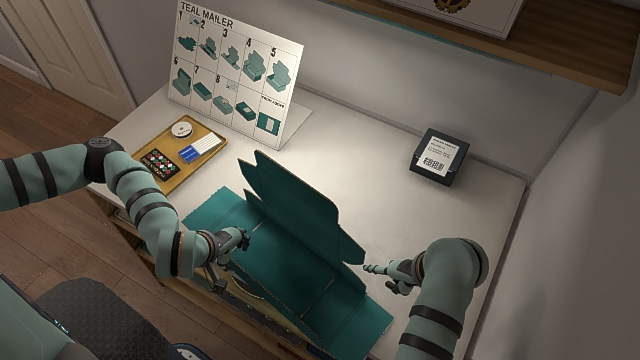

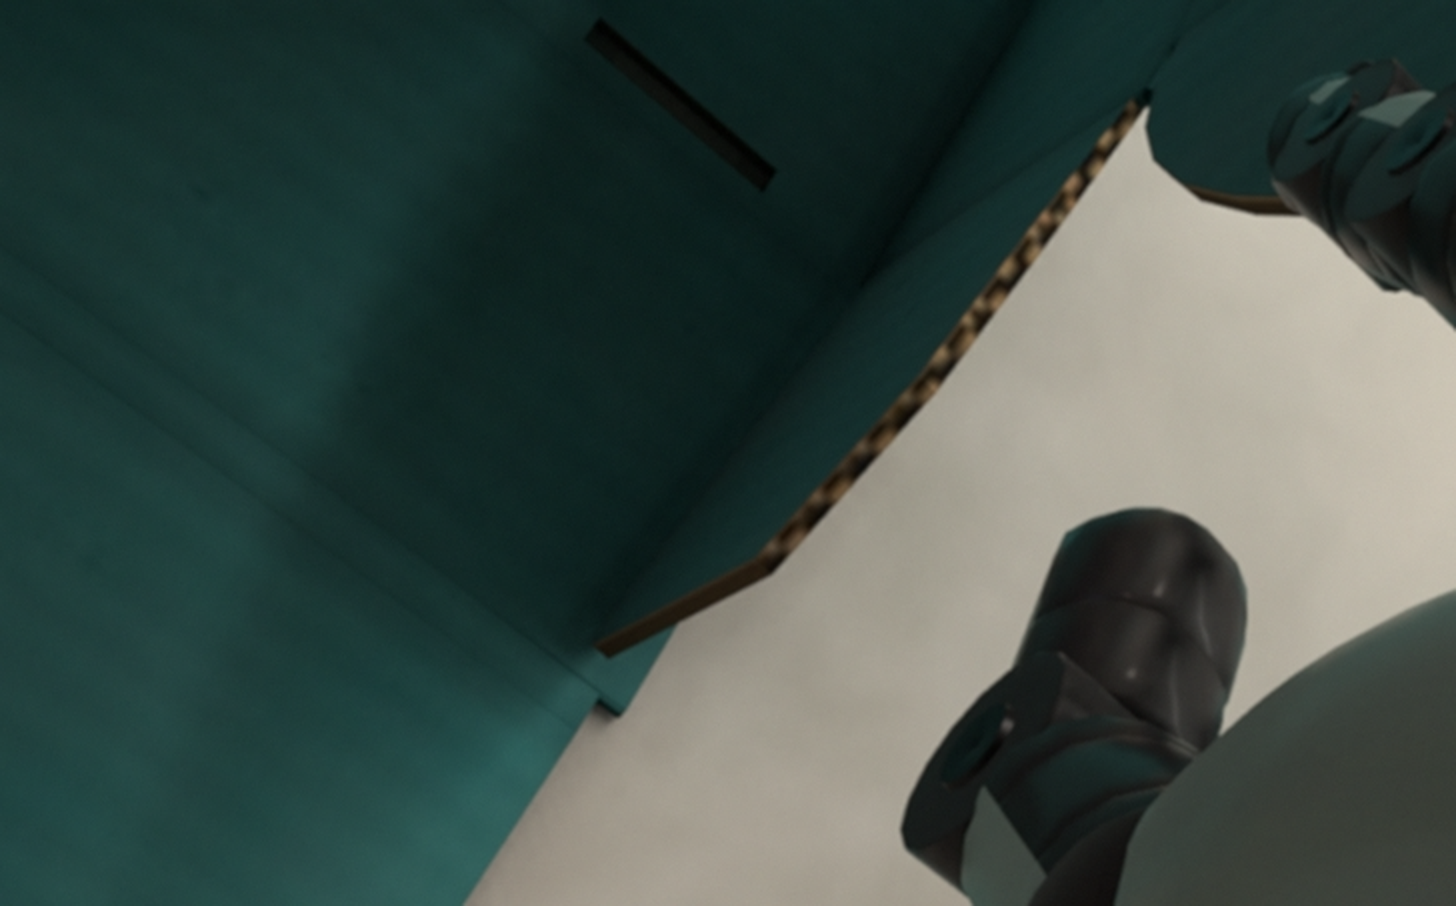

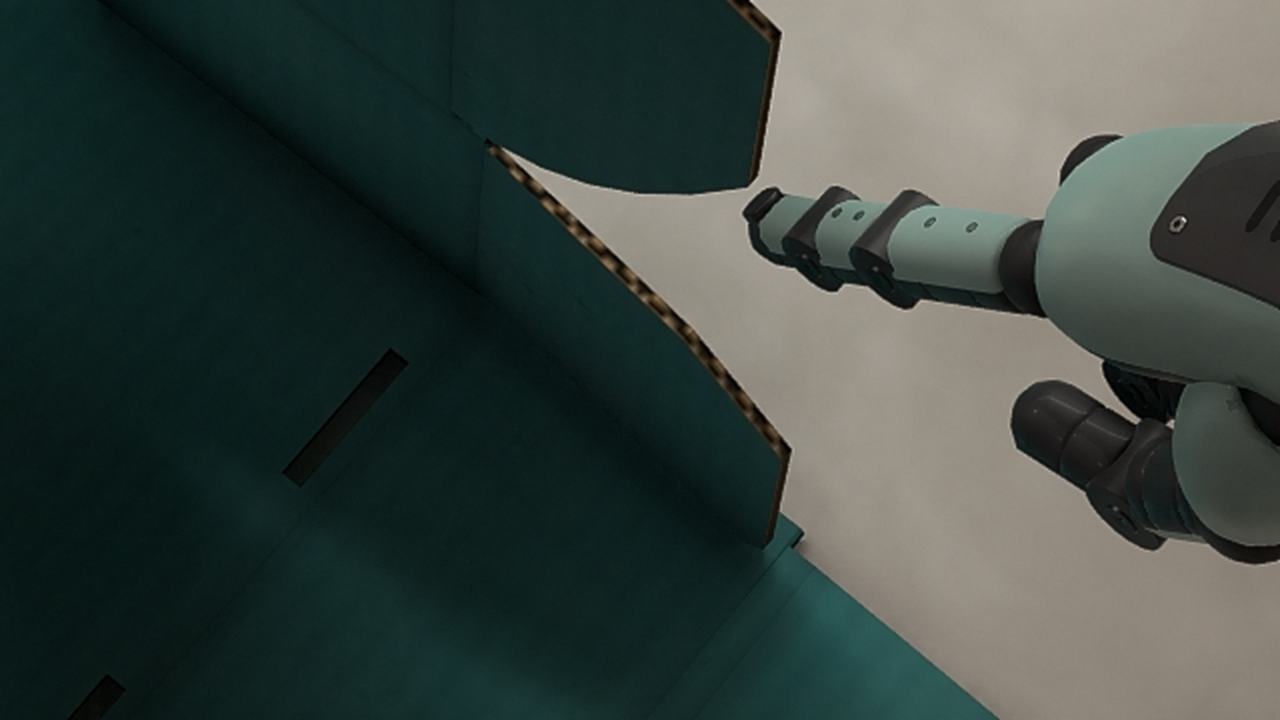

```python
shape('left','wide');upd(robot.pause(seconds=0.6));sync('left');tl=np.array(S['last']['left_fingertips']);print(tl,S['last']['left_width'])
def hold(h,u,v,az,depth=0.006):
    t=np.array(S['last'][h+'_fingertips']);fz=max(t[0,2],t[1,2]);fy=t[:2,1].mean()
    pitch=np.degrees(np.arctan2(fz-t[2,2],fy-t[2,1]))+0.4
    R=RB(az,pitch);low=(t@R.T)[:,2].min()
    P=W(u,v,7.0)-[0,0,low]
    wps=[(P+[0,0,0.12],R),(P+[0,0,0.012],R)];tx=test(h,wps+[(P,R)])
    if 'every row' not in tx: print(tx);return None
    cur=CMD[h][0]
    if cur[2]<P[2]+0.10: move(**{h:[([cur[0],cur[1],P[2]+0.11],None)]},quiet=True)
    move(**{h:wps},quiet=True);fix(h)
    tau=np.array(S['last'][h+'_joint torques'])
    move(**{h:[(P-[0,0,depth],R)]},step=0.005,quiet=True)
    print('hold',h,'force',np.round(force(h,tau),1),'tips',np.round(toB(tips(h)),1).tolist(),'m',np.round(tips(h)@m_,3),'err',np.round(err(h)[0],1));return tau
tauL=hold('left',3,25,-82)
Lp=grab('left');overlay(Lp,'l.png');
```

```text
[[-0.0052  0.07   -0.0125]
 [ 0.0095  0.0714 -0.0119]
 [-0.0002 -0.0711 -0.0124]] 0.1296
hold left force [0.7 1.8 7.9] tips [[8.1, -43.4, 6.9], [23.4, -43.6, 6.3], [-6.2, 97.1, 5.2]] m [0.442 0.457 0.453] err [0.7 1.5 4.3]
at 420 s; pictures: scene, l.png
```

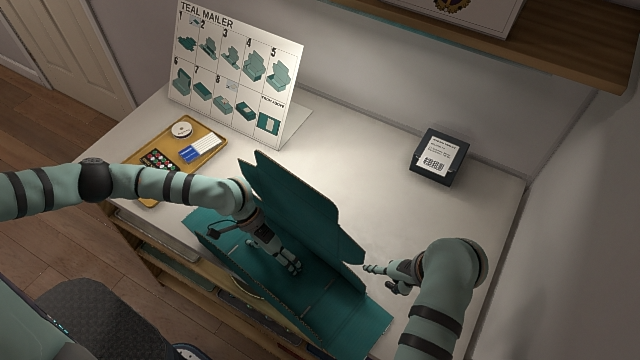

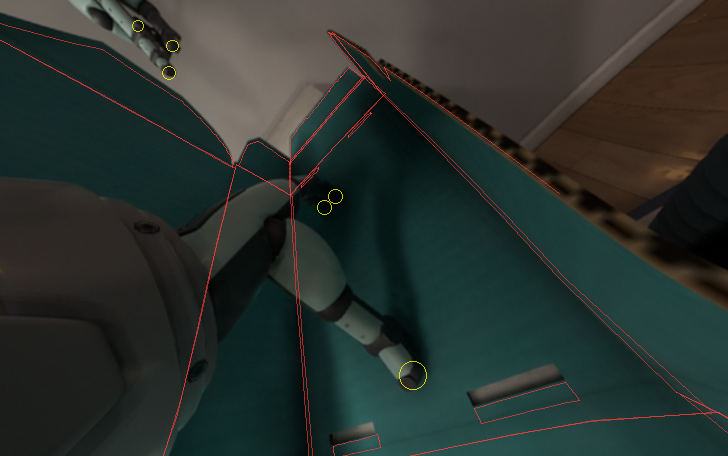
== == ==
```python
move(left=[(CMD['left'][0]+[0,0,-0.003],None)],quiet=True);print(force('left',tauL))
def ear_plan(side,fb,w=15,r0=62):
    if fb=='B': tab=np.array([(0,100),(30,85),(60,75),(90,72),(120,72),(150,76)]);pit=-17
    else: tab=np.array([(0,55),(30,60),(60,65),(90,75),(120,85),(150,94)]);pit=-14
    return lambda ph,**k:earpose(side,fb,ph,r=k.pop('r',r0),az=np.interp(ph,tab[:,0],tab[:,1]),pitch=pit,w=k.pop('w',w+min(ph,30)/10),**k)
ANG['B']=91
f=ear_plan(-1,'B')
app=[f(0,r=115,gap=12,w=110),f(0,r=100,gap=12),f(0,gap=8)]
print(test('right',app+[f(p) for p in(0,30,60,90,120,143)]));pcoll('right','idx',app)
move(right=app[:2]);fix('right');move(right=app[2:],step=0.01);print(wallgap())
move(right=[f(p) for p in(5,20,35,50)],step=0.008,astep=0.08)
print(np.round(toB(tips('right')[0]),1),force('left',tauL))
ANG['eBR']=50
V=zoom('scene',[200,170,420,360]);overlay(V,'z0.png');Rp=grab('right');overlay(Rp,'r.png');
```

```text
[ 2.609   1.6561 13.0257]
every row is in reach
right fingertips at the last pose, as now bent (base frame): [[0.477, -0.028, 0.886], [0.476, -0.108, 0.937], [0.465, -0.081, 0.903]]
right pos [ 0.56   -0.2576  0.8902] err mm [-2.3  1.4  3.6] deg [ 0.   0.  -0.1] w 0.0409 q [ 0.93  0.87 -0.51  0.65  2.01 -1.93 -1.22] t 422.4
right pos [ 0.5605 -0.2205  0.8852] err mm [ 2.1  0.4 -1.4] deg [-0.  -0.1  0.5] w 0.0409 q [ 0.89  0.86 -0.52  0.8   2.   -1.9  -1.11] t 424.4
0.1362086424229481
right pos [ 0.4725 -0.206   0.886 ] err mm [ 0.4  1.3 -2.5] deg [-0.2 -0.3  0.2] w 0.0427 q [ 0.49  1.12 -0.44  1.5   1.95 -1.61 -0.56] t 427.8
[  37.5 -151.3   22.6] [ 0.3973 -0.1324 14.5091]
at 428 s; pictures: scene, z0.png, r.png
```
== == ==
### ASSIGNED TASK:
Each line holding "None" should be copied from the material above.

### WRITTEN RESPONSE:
    if 'every row' not in tx: print(tx);return None
    if cur[2]<P[2]+0.10: move(**{h:[([cur[0],cur[1],P[2]+0.11],None)]},quiet=True)
move(left=[(CMD['left'][0]+[0,0,-0.003],None)],quiet=True);print(force('left',tauL))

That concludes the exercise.